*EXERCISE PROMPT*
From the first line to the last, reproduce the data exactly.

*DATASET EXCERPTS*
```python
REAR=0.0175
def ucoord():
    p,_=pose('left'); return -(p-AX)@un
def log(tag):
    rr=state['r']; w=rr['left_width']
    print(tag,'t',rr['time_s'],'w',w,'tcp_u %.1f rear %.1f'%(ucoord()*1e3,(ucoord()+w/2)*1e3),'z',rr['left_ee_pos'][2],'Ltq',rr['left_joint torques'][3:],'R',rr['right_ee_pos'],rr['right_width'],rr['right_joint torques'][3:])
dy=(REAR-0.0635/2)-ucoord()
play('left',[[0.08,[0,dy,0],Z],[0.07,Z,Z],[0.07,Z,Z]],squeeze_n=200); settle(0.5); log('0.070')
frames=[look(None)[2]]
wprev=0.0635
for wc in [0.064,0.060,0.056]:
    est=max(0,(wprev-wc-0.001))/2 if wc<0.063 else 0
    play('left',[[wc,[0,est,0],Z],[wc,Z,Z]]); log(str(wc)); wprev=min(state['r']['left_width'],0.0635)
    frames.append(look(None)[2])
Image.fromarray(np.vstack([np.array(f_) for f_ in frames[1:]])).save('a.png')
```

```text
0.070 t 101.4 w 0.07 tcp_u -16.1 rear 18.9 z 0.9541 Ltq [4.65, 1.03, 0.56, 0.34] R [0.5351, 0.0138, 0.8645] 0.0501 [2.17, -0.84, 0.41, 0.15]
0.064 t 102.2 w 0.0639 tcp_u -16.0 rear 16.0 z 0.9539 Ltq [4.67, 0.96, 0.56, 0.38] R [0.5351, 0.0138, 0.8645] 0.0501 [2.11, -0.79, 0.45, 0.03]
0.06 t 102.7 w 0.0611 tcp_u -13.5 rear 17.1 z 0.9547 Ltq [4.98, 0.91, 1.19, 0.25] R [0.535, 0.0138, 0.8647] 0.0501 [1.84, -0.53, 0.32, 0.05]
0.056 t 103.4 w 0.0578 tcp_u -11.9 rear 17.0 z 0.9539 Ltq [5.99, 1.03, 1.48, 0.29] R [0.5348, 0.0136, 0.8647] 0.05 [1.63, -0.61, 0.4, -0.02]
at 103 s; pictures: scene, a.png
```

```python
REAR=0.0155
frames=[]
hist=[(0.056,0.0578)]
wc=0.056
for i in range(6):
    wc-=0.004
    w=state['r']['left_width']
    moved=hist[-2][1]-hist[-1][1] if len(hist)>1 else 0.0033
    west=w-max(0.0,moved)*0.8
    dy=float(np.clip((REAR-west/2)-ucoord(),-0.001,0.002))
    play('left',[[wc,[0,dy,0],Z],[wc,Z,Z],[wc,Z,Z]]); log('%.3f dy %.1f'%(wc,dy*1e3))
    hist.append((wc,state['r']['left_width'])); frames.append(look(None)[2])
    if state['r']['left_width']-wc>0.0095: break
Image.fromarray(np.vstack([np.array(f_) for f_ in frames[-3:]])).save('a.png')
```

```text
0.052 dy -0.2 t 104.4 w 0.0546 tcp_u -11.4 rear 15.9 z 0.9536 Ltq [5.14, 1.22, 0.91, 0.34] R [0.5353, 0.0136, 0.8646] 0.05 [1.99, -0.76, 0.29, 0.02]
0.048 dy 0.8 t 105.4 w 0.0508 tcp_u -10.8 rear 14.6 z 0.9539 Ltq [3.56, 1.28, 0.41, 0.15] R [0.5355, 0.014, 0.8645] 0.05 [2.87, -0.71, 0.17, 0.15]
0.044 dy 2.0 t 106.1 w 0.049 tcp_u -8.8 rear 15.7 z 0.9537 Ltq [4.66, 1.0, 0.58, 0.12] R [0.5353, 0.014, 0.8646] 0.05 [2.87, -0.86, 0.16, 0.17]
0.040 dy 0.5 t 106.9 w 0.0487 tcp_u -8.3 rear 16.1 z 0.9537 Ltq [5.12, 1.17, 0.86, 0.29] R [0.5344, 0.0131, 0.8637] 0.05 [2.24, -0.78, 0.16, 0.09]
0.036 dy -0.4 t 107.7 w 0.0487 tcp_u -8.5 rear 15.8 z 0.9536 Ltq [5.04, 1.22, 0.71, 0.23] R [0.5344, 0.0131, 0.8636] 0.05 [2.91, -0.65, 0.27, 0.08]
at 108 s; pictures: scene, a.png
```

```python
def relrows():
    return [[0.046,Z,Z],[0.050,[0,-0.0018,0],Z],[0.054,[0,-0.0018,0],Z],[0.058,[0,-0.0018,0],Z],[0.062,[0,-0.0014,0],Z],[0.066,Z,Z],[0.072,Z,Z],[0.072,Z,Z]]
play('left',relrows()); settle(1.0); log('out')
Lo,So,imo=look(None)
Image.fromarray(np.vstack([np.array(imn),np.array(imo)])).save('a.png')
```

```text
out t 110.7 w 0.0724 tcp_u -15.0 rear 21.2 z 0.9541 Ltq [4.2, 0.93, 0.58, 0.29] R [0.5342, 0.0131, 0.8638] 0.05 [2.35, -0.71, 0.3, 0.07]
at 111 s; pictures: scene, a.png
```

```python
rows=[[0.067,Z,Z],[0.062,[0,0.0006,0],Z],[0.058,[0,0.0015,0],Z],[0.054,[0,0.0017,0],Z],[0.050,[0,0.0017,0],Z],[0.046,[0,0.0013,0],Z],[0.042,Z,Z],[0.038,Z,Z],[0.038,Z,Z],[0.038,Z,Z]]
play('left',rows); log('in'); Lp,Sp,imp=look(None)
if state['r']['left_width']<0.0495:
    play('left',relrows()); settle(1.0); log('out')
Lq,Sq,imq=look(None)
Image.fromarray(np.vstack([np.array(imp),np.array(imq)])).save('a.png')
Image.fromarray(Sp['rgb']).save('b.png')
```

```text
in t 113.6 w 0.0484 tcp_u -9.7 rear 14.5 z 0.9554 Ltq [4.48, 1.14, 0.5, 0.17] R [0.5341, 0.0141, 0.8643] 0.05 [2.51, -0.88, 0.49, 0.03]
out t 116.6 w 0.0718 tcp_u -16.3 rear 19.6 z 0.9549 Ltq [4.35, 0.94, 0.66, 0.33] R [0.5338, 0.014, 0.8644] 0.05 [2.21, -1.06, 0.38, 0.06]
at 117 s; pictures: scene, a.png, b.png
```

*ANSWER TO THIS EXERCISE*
```python
REAR=0.0175
def ucoord():
    p,_=pose('left'); return -(p-AX)@un
def log(tag):
    rr=state['r']; w=rr['left_width']
    print(tag,'t',rr['time_s'],'w',w,'tcp_u %.1f rear %.1f'%(ucoord()*1e3,(ucoord()+w/2)*1e3),'z',rr['left_ee_pos'][2],'Ltq',rr['left_joint torques'][3:],'R',rr['right_ee_pos'],rr['right_width'],rr['right_joint torques'][3:])
dy=(REAR-0.0635/2)-ucoord()
play('left',[[0.08,[0,dy,0],Z],[0.07,Z,Z],[0.07,Z,Z]],squeeze_n=200); settle(0.5); log('0.070')
frames=[look(None)[2]]
wprev=0.0635
for wc in [0.064,0.060,0.056]:
    est=max(0,(wprev-wc-0.001))/2 if wc<0.063 else 0
    play('left',[[wc,[0,est,0],Z],[wc,Z,Z]]); log(str(wc)); wprev=min(state['r']['left_width'],0.0635)
    frames.append(look(None)[2])
Image.fromarray(np.vstack([np.array(f_) for f_ in frames[1:]])).save('a.png')
```

```text
0.070 t 101.4 w 0.07 tcp_u -16.1 rear 18.9 z 0.9541 Ltq [4.65, 1.03, 0.56, 0.34] R [0.5351, 0.0138, 0.8645] 0.0501 [2.17, -0.84, 0.41, 0.15]
0.064 t 102.2 w 0.0639 tcp_u -16.0 rear 16.0 z 0.9539 Ltq [4.67, 0.96, 0.56, 0.38] R [0.5351, 0.0138, 0.8645] 0.0501 [2.11, -0.79, 0.45, 0.03]
0.06 t 102.7 w 0.0611 tcp_u -13.5 rear 17.1 z 0.9547 Ltq [4.98, 0.91, 1.19, 0.25] R [0.535, 0.0138, 0.8647] 0.0501 [1.84, -0.53, 0.32, 0.05]
0.056 t 103.4 w 0.0578 tcp_u -11.9 rear 17.0 z 0.9539 Ltq [5.99, 1.03, 1.48, 0.29] R [0.5348, 0.0136, 0.8647] 0.05 [1.63, -0.61, 0.4, -0.02]
at 103 s; pictures: scene, a.png
```

```python
REAR=0.0155
frames=[]
hist=[(0.056,0.0578)]
wc=0.056
for i in range(6):
    wc-=0.004
    w=state['r']['left_width']
    moved=hist[-2][1]-hist[-1][1] if len(hist)>1 else 0.0033
    west=w-max(0.0,moved)*0.8
    dy=float(np.clip((REAR-west/2)-ucoord(),-0.001,0.002))
    play('left',[[wc,[0,dy,0],Z],[wc,Z,Z],[wc,Z,Z]]); log('%.3f dy %.1f'%(wc,dy*1e3))
    hist.append((wc,state['r']['left_width'])); frames.append(look(None)[2])
    if state['r']['left_width']-wc>0.0095: break
Image.fromarray(np.vstack([np.array(f_) for f_ in frames[-3:]])).save('a.png')
```

```text
0.052 dy -0.2 t 104.4 w 0.0546 tcp_u -11.4 rear 15.9 z 0.9536 Ltq [5.14, 1.22, 0.91, 0.34] R [0.5353, 0.0136, 0.8646] 0.05 [1.99, -0.76, 0.29, 0.02]
0.048 dy 0.8 t 105.4 w 0.0508 tcp_u -10.8 rear 14.6 z 0.9539 Ltq [3.56, 1.28, 0.41, 0.15] R [0.5355, 0.014, 0.8645] 0.05 [2.87, -0.71, 0.17, 0.15]
0.044 dy 2.0 t 106.1 w 0.049 tcp_u -8.8 rear 15.7 z 0.9537 Ltq [4.66, 1.0, 0.58, 0.12] R [0.5353, 0.014, 0.8646] 0.05 [2.87, -0.86, 0.16, 0.17]
0.040 dy 0.5 t 106.9 w 0.0487 tcp_u -8.3 rear 16.1 z 0.9537 Ltq [5.12, 1.17, 0.86, 0.29] R [0.5344, 0.0131, 0.8637] 0.05 [2.24, -0.78, 0.16, 0.09]
0.036 dy -0.4 t 107.7 w 0.0487 tcp_u -8.5 rear 15.8 z 0.9536 Ltq [5.04, 1.22, 0.71, 0.23] R [0.5344, 0.0131, 0.8636] 0.05 [2.91, -0.65, 0.27, 0.08]
at 108 s; pictures: scene, a.png
```

```python
def relrows():
    return [[0.046,Z,Z],[0.050,[0,-0.0018,0],Z],[0.054,[0,-0.0018,0],Z],[0.058,[0,-0.0018,0],Z],[0.062,[0,-0.0014,0],Z],[0.066,Z,Z],[0.072,Z,Z],[0.072,Z,Z]]
play('left',relrows()); settle(1.0); log('out')
Lo,So,imo=look(None)
Image.fromarray(np.vstack([np.array(imn),np.array(imo)])).save('a.png')
```

```text
out t 110.7 w 0.0724 tcp_u -15.0 rear 21.2 z 0.9541 Ltq [4.2, 0.93, 0.58, 0.29] R [0.5342, 0.0131, 0.8638] 0.05 [2.35, -0.71, 0.3, 0.07]
at 111 s; pictures: scene, a.png
```

```python
rows=[[0.067,Z,Z],[0.062,[0,0.0006,0],Z],[0.058,[0,0.0015,0],Z],[0.054,[0,0.0017,0],Z],[0.050,[0,0.0017,0],Z],[0.046,[0,0.0013,0],Z],[0.042,Z,Z],[0.038,Z,Z],[0.038,Z,Z],[0.038,Z,Z]]
play('left',rows); log('in'); Lp,Sp,imp=look(None)
if state['r']['left_width']<0.0495:
    play('left',relrows()); settle(1.0); log('out')
Lq,Sq,imq=look(None)
Image.fromarray(np.vstack([np.array(imp),np.array(imq)])).save('a.png')
Image.fromarray(Sp['rgb']).save('b.png')
```

```text
in t 113.6 w 0.0484 tcp_u -9.7 rear 14.5 z 0.9554 Ltq [4.48, 1.14, 0.5, 0.17] R [0.5341, 0.0141, 0.8643] 0.05 [2.51, -0.88, 0.49, 0.03]
out t 116.6 w 0.0718 tcp_u -16.3 rear 19.6 z 0.9549 Ltq [4.35, 0.94, 0.66, 0.33] R [0.5338, 0.014, 0.8644] 0.05 [2.21, -1.06, 0.38, 0.06]
at 117 s; pictures: scene, a.png, b.png
```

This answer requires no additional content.